Are you using the amsl or nath modules? -- Giuseppe "Oblomov" Bilotta
Giuseppe— I am not using either the amsl or the nath modules. Never had to before. (The file has compiled successfully in its current form, but that was about a week ago.) If I should be using one of these modules, which do you recommend? Alan On Oct 30, 2005, at 9:43 AM, Giuseppe Bilotta wrote:
Sunday, October 30, 2005 Alan Bowen wrote:
I am getting some puzzling errors when I try to use the Greek fonts in math formulae (to represent Greek numerals as written in mss.)
In a short file, both \overbar{\grk{kj}} and $\overline{\hbox{\grk{kj}}}$ work as expected, even when they occur in Greek text.
But in a long, complicated file with lots of Greek etc. and the same environment file, I get
! Math formula deleted: Insufficient symbol fonts.
Are you using the amsl or nath modules?
-- Giuseppe "Oblomov" Bilotta
_______________________________________________ ntg-context mailing list ntg-context@ntg.nl http://www.ntg.nl/mailman/listinfo/ntg-context
Sunday, October 30, 2005 Alan Bowen wrote:
Giuseppe
I am not using either the amsl or the nath modules. Never had to before. (The file has compiled successfully in its current form, but that was about a week ago.)
If I should be using one of these modules, which do you recommend?
Sorry, I wasn't suggesting you should use these modules :) On the contrary, I just recently found a bug in them that gave an error similar to the one you found, when using point sizes over 12. Since I knew the fix for that I was hoping it was your problem, but sadly it isn't. -- Giuseppe "Oblomov" Bilotta
Giuseppe— I inserted \usemodule[t-amsl] into the preamble and got the same error message: ! Math formula deleted: Insufficient symbol fonts.
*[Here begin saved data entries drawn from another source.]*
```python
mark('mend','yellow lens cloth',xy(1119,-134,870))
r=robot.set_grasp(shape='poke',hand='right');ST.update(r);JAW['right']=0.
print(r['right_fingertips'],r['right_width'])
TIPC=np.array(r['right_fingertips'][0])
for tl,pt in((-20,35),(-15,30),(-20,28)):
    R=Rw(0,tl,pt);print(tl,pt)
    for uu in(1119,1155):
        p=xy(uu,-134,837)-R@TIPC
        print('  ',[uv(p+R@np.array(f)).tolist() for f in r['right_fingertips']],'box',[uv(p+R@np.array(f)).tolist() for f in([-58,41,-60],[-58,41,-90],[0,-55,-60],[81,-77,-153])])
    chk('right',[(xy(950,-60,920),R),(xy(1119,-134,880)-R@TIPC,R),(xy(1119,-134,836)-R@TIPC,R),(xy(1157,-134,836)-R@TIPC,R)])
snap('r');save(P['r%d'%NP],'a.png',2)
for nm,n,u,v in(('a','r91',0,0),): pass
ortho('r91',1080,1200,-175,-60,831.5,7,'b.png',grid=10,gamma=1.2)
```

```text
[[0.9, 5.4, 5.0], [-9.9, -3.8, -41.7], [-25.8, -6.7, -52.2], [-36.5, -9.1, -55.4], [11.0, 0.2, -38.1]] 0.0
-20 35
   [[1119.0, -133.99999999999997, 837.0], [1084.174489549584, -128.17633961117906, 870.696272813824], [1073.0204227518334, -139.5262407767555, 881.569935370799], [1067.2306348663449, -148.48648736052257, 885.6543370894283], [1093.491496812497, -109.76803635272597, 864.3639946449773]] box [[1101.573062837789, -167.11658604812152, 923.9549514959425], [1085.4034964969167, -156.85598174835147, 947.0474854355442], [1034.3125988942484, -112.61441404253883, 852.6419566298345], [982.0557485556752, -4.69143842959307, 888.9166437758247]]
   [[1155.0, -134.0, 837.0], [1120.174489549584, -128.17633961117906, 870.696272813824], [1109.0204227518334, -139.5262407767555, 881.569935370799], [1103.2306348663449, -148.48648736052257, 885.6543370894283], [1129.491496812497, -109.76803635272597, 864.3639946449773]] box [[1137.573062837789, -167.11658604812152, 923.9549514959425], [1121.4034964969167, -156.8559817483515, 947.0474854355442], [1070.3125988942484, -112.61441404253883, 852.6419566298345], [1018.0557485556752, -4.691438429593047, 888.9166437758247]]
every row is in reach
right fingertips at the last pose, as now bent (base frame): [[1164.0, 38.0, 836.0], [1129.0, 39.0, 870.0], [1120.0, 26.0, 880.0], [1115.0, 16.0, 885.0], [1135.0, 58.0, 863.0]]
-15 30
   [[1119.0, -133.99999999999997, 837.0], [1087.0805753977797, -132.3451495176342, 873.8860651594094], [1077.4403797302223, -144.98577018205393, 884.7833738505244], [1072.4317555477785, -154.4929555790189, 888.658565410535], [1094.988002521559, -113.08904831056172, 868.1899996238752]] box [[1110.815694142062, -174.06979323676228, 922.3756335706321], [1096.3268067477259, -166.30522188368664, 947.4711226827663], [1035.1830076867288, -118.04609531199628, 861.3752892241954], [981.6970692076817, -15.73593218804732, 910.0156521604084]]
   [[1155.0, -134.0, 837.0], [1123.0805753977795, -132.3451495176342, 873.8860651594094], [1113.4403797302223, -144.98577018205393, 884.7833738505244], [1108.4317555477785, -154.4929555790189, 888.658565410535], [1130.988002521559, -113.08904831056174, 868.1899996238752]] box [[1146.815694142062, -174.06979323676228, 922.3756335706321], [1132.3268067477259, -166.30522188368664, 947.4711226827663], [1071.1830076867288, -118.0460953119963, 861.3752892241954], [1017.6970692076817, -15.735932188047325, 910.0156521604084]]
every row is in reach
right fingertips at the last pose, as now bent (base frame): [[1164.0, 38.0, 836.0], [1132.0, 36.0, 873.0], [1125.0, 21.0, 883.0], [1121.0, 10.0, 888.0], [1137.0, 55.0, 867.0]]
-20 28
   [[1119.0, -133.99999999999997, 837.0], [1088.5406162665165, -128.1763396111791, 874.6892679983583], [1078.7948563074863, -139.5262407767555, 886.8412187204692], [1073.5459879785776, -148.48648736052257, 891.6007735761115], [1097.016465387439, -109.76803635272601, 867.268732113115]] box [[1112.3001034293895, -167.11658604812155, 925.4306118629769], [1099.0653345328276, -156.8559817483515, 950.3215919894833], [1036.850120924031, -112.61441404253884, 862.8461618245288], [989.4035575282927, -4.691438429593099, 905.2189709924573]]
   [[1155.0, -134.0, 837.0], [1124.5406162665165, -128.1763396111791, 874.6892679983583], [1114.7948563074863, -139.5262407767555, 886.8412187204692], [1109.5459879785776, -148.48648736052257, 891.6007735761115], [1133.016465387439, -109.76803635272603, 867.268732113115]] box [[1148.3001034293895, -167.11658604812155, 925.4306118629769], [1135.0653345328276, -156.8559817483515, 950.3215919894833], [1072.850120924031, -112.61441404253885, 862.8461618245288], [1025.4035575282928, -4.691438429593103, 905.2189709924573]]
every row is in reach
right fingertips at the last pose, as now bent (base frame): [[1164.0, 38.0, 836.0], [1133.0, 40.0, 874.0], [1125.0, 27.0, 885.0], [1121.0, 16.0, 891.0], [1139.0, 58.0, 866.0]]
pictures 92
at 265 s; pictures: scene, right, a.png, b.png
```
But, when I inserted \usemodule[t-nath] the error message was !TeX capacity exceeded, sorry [input stack size=5000] which seems much more promising. Assuming that increasing the input stack is possible and desirable, how do I do it? Best, Alan On Oct 30, 2005, at 9:43 AM, Giuseppe Bilotta wrote:
Sunday, October 30, 2005 Alan Bowen wrote:
I am getting some puzzling errors when I try to use the Greek fonts in math formulae (to represent Greek numerals as written in mss.)
In a short file, both \overbar{\grk{kj}} and $\overline{\hbox{\grk{kj}}}$ work as expected, even when they occur in Greek text.
But in a long, complicated file with lots of Greek etc. and the same environment file, I get
! Math formula deleted: Insufficient symbol fonts.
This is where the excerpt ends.